Now that the fall is here, the sports season is about to kick off. On Thursday, the Patriots and the Chiefs opened the new NFL season, and the Warriors play Denver in the NBA. Then, there is everything from the MLS new season to WWE and MLB. Simply, there are a plethora of games to gorge on in the fall.
But, the fact that sport is back isn’t what is under the microscope. What is under the microscope is professional athletes’ health and well-being. With numerous fixtures and a short recovery time, it is evident that injuries are going to occur. However, it seems that pros from across a range of sports understand how to avoid the pitfalls of injury.
The question is, how do they do it and why is it effective? Here is a selection of answers to consider.
Individual Training Regimes
And this doesn’t only mean different plans for various sports stars. Even within a code, there will be a variety of training methods depending on the needs of the individual.

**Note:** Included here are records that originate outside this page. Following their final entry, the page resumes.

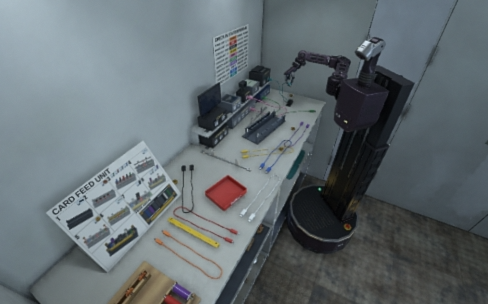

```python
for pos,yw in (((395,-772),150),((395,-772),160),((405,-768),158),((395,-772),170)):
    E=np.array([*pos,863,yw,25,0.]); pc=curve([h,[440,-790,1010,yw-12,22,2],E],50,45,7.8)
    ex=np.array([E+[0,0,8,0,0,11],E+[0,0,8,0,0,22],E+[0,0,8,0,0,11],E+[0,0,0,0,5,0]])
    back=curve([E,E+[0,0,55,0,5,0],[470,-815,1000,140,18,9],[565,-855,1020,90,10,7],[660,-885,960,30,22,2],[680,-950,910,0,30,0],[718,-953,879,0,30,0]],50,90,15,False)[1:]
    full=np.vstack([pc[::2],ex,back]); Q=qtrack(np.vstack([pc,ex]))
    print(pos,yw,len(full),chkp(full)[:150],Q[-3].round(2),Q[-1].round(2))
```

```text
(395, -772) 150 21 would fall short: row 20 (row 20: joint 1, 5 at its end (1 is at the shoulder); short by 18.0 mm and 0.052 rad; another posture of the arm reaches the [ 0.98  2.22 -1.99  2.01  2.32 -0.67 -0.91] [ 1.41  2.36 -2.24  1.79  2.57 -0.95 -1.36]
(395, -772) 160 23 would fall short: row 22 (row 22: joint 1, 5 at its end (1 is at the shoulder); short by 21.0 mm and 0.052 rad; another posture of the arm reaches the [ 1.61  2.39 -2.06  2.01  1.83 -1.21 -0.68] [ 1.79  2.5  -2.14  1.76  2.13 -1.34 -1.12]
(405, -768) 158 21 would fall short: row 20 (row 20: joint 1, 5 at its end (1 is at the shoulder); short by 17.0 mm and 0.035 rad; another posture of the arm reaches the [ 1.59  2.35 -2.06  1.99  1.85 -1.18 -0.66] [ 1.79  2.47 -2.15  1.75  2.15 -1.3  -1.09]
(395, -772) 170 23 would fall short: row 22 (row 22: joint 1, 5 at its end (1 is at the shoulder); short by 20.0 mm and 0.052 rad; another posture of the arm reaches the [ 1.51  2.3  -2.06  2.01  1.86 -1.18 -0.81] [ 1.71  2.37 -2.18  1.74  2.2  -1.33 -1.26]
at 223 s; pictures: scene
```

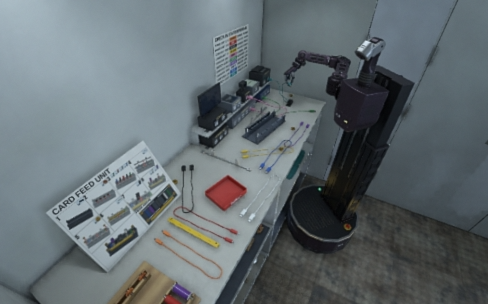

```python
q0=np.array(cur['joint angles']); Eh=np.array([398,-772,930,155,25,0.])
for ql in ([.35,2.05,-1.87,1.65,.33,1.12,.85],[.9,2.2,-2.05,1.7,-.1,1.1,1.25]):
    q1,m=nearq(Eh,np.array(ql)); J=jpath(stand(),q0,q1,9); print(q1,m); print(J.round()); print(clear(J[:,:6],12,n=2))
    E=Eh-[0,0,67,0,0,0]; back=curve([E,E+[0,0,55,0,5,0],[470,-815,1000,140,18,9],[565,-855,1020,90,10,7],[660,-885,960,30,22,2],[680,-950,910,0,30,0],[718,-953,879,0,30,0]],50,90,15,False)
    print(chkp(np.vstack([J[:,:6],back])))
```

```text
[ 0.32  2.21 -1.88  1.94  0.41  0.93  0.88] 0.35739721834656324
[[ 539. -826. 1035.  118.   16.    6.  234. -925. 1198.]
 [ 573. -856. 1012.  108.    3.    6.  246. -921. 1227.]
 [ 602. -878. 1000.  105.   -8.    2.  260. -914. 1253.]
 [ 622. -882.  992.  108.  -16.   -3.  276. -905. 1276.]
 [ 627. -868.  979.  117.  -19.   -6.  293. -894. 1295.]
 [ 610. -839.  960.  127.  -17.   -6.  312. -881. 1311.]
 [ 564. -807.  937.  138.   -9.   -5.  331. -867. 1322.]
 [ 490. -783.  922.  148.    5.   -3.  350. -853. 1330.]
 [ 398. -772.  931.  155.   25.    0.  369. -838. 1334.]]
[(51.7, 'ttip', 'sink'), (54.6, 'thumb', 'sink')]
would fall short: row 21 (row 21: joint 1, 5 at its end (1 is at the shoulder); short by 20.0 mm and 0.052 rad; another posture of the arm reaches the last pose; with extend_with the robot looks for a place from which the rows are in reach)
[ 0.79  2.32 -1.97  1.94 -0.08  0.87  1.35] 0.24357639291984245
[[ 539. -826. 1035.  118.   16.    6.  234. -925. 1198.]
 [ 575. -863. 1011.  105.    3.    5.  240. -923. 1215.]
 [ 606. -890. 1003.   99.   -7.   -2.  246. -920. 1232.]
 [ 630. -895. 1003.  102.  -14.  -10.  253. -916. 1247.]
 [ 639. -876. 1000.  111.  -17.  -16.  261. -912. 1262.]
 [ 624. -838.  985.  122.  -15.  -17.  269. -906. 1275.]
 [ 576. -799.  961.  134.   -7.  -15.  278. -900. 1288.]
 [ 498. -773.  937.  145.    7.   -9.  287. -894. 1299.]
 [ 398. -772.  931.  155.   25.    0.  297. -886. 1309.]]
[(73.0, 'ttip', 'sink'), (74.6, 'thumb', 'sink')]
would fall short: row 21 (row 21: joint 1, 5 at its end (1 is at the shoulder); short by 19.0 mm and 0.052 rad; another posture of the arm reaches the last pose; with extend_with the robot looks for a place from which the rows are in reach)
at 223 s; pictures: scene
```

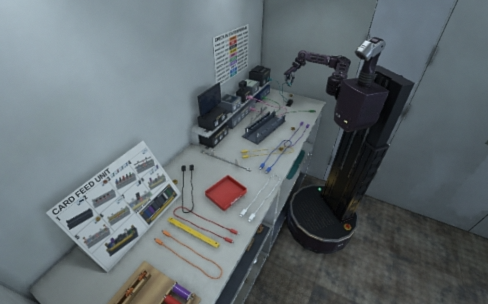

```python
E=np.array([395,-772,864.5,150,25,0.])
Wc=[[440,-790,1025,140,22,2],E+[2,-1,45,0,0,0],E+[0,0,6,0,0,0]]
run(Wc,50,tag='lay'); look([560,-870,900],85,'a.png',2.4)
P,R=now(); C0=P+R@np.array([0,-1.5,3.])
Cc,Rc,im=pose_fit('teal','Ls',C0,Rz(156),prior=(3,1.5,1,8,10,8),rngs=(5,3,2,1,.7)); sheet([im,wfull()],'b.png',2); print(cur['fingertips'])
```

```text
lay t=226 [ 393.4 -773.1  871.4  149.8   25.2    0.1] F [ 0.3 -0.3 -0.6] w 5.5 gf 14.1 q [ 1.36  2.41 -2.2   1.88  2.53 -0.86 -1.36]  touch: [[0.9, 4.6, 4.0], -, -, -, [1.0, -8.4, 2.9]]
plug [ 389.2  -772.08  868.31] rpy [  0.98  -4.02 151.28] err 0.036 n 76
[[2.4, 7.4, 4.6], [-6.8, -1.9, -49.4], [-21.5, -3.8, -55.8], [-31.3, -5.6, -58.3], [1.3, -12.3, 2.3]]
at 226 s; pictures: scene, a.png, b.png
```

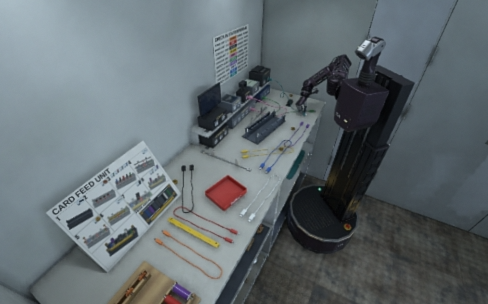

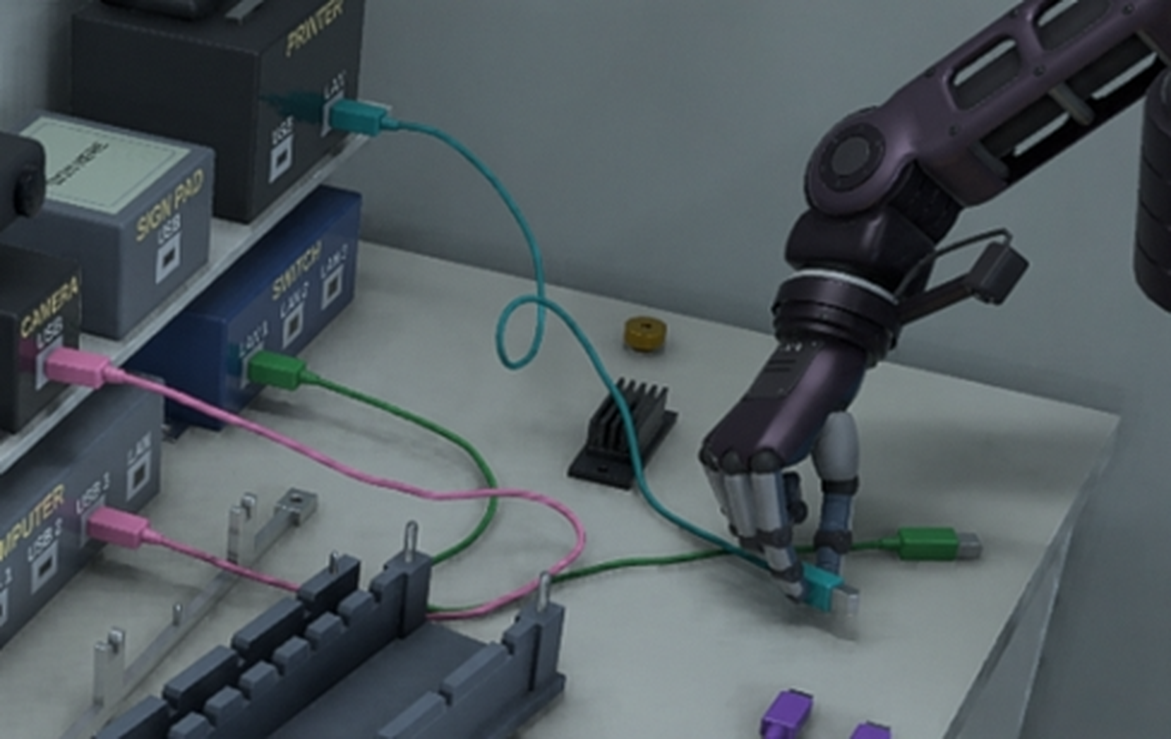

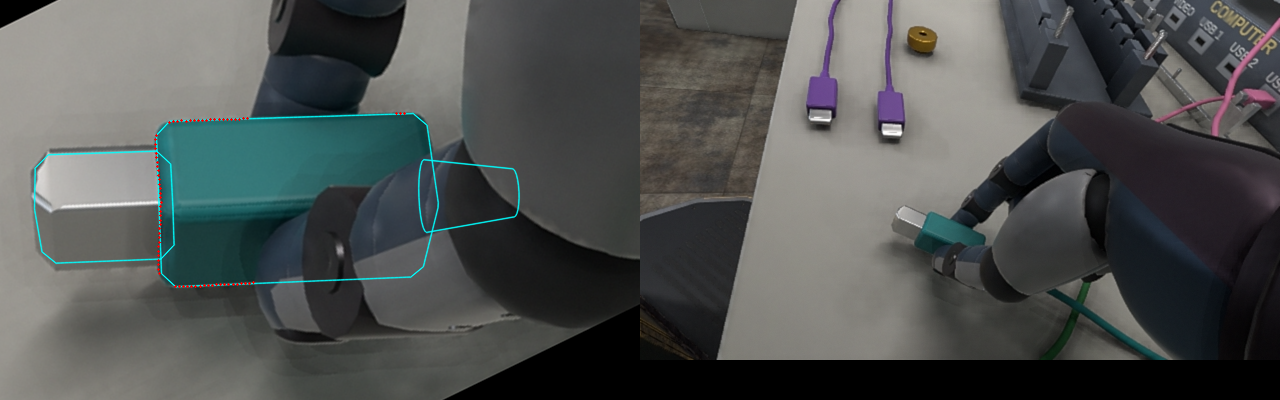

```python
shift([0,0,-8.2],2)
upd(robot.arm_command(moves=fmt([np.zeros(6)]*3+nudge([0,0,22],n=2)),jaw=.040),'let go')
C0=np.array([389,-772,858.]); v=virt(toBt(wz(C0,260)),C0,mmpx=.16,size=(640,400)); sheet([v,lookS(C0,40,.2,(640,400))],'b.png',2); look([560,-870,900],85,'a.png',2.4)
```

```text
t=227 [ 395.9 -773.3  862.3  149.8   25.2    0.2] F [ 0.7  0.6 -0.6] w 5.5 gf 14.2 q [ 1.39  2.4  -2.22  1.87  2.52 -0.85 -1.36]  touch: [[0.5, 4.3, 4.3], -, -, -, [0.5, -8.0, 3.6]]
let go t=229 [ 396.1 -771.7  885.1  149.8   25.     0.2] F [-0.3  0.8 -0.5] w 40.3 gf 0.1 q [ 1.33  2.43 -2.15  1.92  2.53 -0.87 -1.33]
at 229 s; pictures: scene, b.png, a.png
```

The reason this happens is two-fold. Firstly, sports have realized that the best way to get the potential out of a person is to use sport specific training. If they practice what they do in a match on the training field, they will have a better chance of making the transition. From a health and well-being point of view, it puts less stress on the body. By only doing what they need to, there is no reason to work out longer or harder than necessary. This relieves the pressure and maintains their bodies for the future. Also, a routine helps to deal with stress and mental fatigue.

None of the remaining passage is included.